Background: Approximately 10–20% of patients with Kawasaki disease (KD) are non-responsive to intravenous immunoglobulin treatment, placing them at higher risk of developing coronary heart lesions. Early detection of non-responsiveness is crucial to curtail this risk; however, the applicability of existing predictive scoring systems is limited to the Japanese population. Our study aimed to identify a predictive scoring system for intravenous immunoglobulin resistance in KD that is specific to the Chinese population. We aimed to assess the utility of three commonly used risk scoring systems in predicting intravenous immunoglobulin resistance and compare them to the newly developed predictive scoring system.
Methods: A total of 895 patients with KD were enrolled in this retrospective review and divided into two groups: intravenous immunoglobulin responders and non-responders. Clinical and laboratory variables were compared between the two groups. Multivariable logistic regression models were used to construct a new scoring system. The utility of the existing and new scoring systems was assessed and compared using the area under the receiver operating characteristic curve.

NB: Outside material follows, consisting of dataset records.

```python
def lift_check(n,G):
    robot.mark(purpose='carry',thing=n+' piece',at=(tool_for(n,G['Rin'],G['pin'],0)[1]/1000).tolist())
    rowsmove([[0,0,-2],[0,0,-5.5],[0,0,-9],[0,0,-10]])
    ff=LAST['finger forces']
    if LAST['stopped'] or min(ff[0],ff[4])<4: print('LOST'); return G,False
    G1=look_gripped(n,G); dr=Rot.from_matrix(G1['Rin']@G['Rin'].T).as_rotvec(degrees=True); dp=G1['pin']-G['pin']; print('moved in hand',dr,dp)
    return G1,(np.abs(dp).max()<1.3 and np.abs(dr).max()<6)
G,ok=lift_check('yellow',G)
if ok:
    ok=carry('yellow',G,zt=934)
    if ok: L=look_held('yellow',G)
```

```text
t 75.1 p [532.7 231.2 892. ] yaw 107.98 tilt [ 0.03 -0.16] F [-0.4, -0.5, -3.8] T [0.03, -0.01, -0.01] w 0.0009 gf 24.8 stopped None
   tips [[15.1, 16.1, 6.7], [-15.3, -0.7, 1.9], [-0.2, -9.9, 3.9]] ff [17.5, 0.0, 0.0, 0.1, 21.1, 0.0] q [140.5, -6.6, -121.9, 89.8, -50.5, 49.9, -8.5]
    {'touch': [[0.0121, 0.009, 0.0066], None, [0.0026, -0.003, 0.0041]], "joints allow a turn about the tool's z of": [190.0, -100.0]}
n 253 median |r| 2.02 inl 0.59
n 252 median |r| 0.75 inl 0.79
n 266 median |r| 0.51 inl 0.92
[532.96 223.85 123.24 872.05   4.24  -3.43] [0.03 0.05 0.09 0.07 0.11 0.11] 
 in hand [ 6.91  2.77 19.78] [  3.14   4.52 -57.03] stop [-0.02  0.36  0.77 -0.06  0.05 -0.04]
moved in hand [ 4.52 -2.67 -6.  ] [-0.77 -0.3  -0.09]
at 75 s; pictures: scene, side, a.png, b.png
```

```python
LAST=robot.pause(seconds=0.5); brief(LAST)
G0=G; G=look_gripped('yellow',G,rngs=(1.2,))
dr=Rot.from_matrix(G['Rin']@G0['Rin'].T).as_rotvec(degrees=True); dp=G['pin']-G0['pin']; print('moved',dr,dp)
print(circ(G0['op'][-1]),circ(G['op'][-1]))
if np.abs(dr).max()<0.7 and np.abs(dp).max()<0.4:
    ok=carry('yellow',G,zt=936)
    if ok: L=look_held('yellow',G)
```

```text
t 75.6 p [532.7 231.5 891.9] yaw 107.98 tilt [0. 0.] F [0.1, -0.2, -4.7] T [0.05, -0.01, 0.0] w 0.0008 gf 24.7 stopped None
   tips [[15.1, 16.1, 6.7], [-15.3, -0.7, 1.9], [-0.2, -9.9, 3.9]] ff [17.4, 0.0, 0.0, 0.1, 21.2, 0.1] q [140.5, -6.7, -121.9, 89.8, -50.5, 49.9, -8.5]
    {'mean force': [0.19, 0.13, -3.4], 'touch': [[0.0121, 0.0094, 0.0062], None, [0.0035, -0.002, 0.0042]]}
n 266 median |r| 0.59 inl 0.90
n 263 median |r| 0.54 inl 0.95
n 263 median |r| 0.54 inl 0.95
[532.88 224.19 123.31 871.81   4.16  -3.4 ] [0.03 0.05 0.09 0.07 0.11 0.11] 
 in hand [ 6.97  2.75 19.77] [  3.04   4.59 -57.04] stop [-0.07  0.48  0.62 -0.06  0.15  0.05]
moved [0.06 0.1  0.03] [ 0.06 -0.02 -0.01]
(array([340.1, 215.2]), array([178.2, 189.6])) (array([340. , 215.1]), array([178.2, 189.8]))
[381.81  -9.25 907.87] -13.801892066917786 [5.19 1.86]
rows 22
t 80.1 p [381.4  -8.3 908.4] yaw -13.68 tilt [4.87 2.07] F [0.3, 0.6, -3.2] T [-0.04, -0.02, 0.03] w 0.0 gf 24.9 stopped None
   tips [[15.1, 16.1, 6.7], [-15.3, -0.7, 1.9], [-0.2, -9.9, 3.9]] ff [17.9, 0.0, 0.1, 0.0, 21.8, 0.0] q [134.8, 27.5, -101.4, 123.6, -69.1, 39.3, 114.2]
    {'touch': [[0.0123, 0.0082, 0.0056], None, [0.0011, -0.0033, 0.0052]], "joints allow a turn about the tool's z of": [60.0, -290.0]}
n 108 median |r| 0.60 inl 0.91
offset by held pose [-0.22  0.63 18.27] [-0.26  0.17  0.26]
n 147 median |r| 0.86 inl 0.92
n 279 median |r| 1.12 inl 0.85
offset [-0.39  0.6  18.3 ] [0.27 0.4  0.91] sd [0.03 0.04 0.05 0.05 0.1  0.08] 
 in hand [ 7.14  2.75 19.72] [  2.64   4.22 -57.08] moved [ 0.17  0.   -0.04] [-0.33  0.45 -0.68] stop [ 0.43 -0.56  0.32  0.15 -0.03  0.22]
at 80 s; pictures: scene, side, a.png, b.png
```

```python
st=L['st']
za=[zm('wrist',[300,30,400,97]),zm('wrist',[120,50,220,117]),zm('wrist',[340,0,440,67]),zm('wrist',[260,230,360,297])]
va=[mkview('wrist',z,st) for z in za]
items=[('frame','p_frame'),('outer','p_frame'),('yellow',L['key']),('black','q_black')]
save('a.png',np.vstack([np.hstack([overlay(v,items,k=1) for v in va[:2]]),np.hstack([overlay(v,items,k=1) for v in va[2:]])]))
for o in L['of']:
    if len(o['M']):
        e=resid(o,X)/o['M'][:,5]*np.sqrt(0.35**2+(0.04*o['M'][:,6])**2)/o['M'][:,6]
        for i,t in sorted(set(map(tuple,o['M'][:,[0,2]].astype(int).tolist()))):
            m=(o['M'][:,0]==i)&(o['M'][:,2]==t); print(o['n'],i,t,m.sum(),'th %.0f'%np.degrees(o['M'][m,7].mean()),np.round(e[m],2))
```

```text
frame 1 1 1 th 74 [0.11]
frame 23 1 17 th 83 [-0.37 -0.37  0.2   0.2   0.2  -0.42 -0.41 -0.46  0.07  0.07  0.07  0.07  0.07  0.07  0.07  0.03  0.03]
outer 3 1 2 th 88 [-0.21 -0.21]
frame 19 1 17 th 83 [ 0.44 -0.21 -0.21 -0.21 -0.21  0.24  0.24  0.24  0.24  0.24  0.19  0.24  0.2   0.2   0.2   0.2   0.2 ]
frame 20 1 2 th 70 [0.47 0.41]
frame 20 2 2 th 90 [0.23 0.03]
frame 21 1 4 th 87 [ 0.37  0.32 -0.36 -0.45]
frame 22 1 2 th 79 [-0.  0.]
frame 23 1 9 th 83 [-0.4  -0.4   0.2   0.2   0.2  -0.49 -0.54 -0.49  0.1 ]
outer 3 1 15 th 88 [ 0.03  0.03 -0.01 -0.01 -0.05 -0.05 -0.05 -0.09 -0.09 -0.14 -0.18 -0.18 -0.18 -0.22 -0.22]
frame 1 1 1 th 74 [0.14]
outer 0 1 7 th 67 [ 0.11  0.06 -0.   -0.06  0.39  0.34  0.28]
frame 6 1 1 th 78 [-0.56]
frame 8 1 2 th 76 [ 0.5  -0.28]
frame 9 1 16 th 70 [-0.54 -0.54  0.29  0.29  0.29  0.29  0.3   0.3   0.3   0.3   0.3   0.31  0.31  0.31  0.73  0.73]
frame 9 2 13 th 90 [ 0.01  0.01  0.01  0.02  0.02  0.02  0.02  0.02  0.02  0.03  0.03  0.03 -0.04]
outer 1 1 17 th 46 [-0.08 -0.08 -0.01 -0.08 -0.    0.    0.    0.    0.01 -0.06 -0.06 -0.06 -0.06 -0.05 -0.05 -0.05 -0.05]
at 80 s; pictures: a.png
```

Results: Albumin levels, percentage of neutrophils, and hemoglobin were independent predictors of resistance by logistic regression analysis. The new predictive scoring system was derived with improved sensitivity (60.5%) and specificity (87.8%). The area under the receiver operating characteristic curve was 0.818.
Conclusion: This study developed a novel risk scoring system for predicting resistance to intravenous immunoglobulin treatment in KD that is specific to the Chinese population. Although this new model requires further validation, it may be useful for improving prognostic outcomes and reducing the risk of complications associated with KD.